Washington City Church of the Brethren “laid down” the Brethren Nutrition Program on September 29th, 2017. BNP is no longer in operation.
Please find our letter to volunteers and supporters below. We hope to have an archived page up very soon, memorializing our 37 years of service.
To our Brothers and Sisters,
We write with hope, gratitude, and some sadness. After much discernment and assessment, Washington City Church of the Brethren has decided to “lay down” the Brethren Nutrition Program.
Our program was founded in 1980, under the leadership of Pastor Duane Ramsey and BVSer Richard Davis. Throughout the ‘80s and ‘90s, it was frequented by between 200-300 guests per lunch. Over the past 20 years, our program attendance has steadily declined. While we’ve gone through some periods of instability, our program has been open and stable for 8 months and we have maintained our current average of 22 guests per lunch service. Attendance is an important factor in measuring program performance. Our program’s low attendance is not able to offset our bare-bones budget, which has resulted in a $12.55 cost per meal. We could serve five times the number of people we do with the money we spend, but despite outreach efforts and consistent hours, we have not seen a significant increase in program attendance.
Our kitchen is in desperate need of renovation and, with a $50,000 project just tipping off the renovation process, it made us question how much longer the program would be around. DC has changed in the nearly 40 years since we opened. Poverty, hunger, and homelessness on Capitol Hill look very different than when our program was founded. At a recent DC Food Policy Council meeting, we learned that Ward 6 (where our program is located) is home to 10 grocery stores for about 75,000 residents, while Wards 7 & 8 have three grocery stores between the two of them for a total of nearly 140,000 residents. It is unlikely that Capitol Hill will ever have the same volume of people experiencing homelessness and food scarcity as it did when our program began. Additionally, service providers like Capitol Hill Group Ministry have made great strides in addressing chronic homelessness in DC. These facts have led our church community to decide to “lay down” the ministry, giving thanks for what has been done. Many meals have been served, kind words shared, and relationships built.
While there are reduced needs, we do still serve lunch and mail to some people. Thankfully, there are other organizations in Capitol Hill that provide a variety of services who will be able to fill any gaps caused by our closing. Shirley’s Place, a day center run by Capitol Hill Group Ministry, provides snacks, showers, computer access, and more, to people in need.
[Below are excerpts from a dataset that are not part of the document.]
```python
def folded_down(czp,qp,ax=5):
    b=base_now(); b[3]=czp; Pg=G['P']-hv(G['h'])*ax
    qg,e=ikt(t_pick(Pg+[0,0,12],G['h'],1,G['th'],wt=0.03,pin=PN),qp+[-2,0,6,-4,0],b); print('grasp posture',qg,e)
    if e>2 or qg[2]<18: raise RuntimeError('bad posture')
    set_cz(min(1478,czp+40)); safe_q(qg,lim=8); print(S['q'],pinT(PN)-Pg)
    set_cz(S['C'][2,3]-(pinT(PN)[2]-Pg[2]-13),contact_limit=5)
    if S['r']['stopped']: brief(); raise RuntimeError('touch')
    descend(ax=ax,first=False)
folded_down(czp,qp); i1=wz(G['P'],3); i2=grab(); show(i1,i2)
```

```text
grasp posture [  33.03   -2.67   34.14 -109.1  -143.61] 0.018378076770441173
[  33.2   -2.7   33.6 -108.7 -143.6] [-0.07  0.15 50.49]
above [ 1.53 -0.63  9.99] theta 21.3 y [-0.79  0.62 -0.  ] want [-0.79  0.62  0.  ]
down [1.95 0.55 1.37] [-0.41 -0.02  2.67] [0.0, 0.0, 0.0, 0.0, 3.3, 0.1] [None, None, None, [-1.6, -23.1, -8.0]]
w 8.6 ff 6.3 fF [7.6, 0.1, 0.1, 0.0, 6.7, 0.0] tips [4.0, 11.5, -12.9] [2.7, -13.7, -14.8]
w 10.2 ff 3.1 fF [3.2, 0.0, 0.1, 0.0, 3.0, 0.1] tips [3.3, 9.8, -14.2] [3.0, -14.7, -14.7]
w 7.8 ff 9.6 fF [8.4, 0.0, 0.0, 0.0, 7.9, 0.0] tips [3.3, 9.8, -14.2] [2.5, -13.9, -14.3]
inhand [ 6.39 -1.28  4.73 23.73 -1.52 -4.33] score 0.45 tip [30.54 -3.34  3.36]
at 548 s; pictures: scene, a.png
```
It is about a 15 minute walk from our church. Across the street, there is Our Daily Bread at the Capitol Hill United Methodist Church, who serve breakfast five days a week and a meal after church on Sundays. Further out, SOME serves breakfast and lunch in addition to providing clothing, showers, medical care, and case management to people experiencing homelessness.
We are so grateful for the decades-long support from local volunteers, spring break groups, and from churches and individuals across our Church of the Brethren denomination. Congregations, workcamps, BVSers, individual volunteers, and more: the ministry of Brethren Nutrition Program has certainly been enriched, sustained, and encouraged by sisters and brothers across the US. We recognize that this decision may bring many emotions. We have volunteers and supporters who have given so much love, effort, time, commitment, and funds to the Brethren Nutrition Program. Please know that we did not enter into this conversation or this decision lightly. Thank you for what you have done and how you have supported the cause of serving hungry neighbors on Capitol Hill. If you are interested in volunteering before the program comes to a close, you can sign up here . We are in particular need of volunteers for this coming Monday, August 21st, and throughout the month of September.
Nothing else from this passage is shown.